The study you cited, however, was limited to animal testing in a laboratory setting (the study refers to primates in its abstract and methodology, there is no mention of human testing, pages 1 and 9 here ). The authors do suggest that their positive results in primate cell culture are promising (see page 9) and the use of chloroquine for the clinical management of SARS is presented as a possibility.

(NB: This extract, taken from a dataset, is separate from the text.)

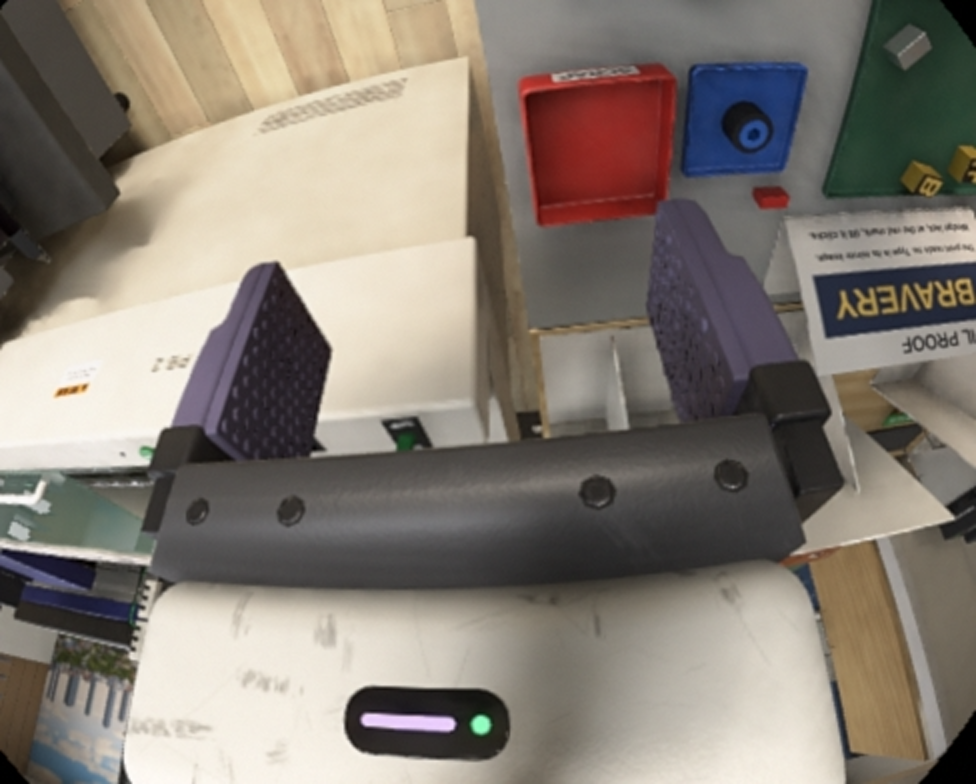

They also mention that “infectivity of coronaviruses other than SARS-CoV are also affected by chloroquine, as exemplified by the human CoV-229E” (page 9), a possible source for the online claims.

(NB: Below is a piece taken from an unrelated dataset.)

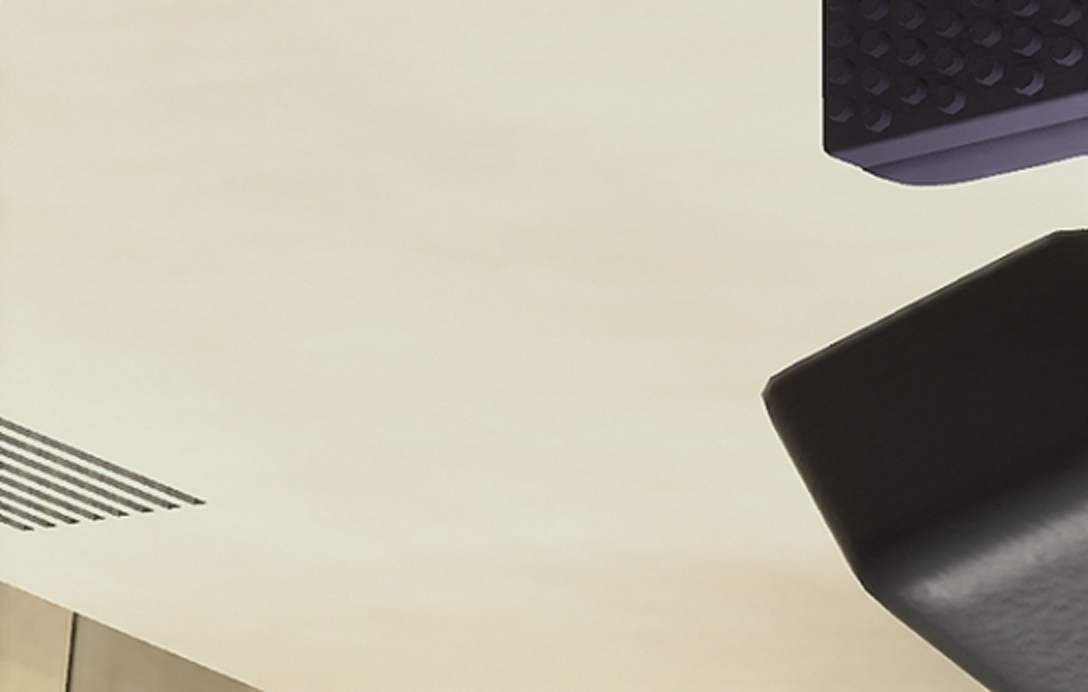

The study’s focus was the then-newly discovered SARS-CoV coronavirus that causes Severe Acute Respiratory Syndrome, not the SARS-CoV-2 that causes COVID-19. While the two are both coronaviruses, they are different strains causing different diseases.

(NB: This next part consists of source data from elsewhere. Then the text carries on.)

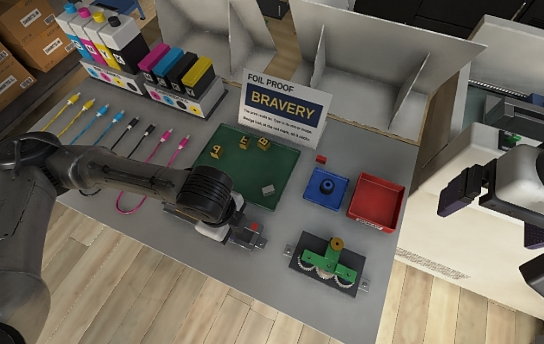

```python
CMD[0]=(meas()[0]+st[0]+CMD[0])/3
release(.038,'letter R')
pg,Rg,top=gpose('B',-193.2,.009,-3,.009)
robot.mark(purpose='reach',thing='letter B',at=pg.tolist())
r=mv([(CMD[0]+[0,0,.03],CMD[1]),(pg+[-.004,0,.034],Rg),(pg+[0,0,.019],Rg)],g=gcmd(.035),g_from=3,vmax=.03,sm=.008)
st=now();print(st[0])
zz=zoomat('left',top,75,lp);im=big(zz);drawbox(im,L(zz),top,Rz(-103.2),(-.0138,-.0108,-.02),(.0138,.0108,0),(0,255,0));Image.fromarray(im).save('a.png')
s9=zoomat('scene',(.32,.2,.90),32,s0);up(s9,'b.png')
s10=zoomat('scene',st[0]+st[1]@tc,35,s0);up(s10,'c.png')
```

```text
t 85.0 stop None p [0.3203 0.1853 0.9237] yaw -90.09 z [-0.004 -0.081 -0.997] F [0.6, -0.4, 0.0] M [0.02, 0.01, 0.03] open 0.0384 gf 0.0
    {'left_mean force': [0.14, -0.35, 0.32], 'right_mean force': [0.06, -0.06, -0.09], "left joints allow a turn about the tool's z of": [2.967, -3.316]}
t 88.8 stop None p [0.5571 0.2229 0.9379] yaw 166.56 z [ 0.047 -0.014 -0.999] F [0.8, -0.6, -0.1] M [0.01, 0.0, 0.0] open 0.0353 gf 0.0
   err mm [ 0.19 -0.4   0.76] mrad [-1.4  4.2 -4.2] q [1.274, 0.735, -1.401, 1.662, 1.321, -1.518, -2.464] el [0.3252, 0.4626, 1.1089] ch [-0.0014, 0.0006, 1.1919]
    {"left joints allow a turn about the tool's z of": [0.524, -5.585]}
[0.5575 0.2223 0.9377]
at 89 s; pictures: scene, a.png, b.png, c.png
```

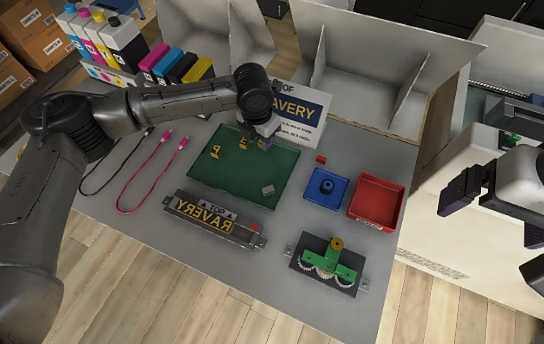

The 2005 study could not have investigated chloroquine’s effectiveness against SARS-CoV-2 because the latter was not identified until January 2020 following the December 2019 outbreak in Wuhan, China, of what we now know as COVID-19 ( here ).

Chloroquine and hydroxychloroquine are two related, but different drugs with similar “clinical indications for use” and similar toxicity ( here ).

As of this fact check’s publication, evidence for chloroquine and hydroxychloroquine’s effectiveness against COVID-19 remains inconclusive.

As of June 16, 2020 the U.S. NIH recommends against the “use of chloroquine or hydroxychloroquine for the treatment of COVID-19, except in a clinical trial” and against “the use of high-dose chloroquine (600 mg twice daily for 10 days) for the treatment of COVID-19.” ( here )

On July 1, the U.S. Food and Drug Administration (FDA) also cautioned against the use of hydroxychloroquine or chloroquine for COVID-19 “outside of the hospital setting or a clinical trial due to risk of heart rhythm problems.” ( here )

This warning did not discourage the use of these drugs for FDA-approved uses for other diseases like malaria, lupus, and rheumatoid arthritis.

Another recent study published in the International Journal of Antimicrobial Agents found that unsupervised use of chloroquine or hydroxychloroquine as a preventive measure against COVID-19 can “expose the public to serious adverse drug effects” ( here ).

In June, the World Health Organization (WHO) discontinued experimental treatments involving the use of hydroxychloroquine and lopinavir/ritonavir after the initial results of an international trial called Solidarity showed that the drugs produced little or no reduction in the mortality of hospitalized COVID-19 patients ( here , here ).

One month earlier, EU governments moved to halt the use of anti-malaria drug hydroxychloroquine to treat COVID-19 patients, Reuters reported. Medicines agencies in France and Italy said the drug should not be used for COVID-19 outside clinical trials. Belgium’s regulator said trials aiming to evaluate the drug should also take potential risks into consideration ( here ).

VERDICTFalse. A 2005 chloroquine/SARS study does not prove hydroxychloroquine’s effectiveness against COVID-19. Existing evidence on the drug’s effectiveness against COVID-19 remains inconclusive.